During nighttime as shown in Figs. (2b, 3b), the LST slopes were found larger in the coldest cities, i.e., Tokyo, Seoul, Osaka and Beijing (the cities with lower temperatures). In addition, a relatively flat LST distribution along both latitude and longitude was found in Guangzhou, Shanghai, Delhi and Dhaka; it should be noted, however, that SUHI can still reach ~2-4oC (as particularly noticed in the individual cities' cross-sections in Figs. (4, 5). In Shanghai, the flat distribution at night is contrasted during the daytime by a pronounced bell-shaped distribution in both latitude/ longitude of ~8-11oC.

Fig (5). The change in Urban-Rural of the longitudinal distribution of 12-year mean (a) daytime and (b) nighttime LST based on Aqua -MODIS data sets for 1 km for each megacity.

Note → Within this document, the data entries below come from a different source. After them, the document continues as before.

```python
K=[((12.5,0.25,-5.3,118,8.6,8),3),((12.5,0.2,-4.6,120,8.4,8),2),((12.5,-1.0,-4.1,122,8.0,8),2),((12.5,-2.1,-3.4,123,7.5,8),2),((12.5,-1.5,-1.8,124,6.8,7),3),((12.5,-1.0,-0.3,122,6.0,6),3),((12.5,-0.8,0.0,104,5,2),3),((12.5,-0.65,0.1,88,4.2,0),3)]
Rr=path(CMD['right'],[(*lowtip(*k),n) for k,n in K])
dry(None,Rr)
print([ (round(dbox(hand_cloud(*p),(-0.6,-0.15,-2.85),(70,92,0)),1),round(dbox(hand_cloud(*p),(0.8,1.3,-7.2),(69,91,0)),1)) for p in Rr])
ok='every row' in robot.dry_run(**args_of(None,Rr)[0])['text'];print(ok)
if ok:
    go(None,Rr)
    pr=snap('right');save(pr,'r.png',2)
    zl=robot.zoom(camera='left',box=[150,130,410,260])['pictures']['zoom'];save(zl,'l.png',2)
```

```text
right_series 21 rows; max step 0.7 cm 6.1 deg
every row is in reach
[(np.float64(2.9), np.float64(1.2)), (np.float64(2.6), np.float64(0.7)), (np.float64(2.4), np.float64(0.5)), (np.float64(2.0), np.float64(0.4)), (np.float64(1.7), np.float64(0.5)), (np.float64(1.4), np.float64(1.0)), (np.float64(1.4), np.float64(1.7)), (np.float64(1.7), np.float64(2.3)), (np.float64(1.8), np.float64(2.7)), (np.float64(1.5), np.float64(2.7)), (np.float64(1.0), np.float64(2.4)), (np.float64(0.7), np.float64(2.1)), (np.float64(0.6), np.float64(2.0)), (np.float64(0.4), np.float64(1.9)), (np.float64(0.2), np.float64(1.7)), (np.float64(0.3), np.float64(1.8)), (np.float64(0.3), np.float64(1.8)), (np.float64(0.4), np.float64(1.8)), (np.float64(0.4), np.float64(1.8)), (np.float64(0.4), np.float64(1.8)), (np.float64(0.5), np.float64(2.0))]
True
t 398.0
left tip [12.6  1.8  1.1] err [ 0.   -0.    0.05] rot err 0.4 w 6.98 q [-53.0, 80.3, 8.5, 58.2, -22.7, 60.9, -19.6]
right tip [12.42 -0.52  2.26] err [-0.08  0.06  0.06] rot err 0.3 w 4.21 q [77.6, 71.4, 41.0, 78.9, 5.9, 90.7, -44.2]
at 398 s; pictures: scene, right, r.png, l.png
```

4.1.1. Individual LST Cross-Sections

The “Urban minus Rural temperature” differences, ΔTu-r LST Aqua -MODIS data is calculated between the city center and the nearby urban area for each megacity, in terms of latitudinal as in Fig. (4) and longitudinal in Fig. (5) for (a) day and (b) night. In Fig. (4), a pronounced distribution was found in Tokyo, Seoul, Osaka and Beijing (arranged in the decreasing order) with a maximum of 15oC, following with Shanghai (12oC); Guangzhou (8.8oC) and Karachi with 5.1oC SUHI. Fig. (4b) represents the latitude nighttime, the maximum SUHI was found with smaller values (compared to the daytime), in Beijing (7.6oC); Tokyo (6.4oC), Osaka and Seoul (~5.5oC); Guangzhou and Dhaka (~3.5oC). In the other megacities, ΔTu-r reaches maximum values of 2.5oC SUHI only.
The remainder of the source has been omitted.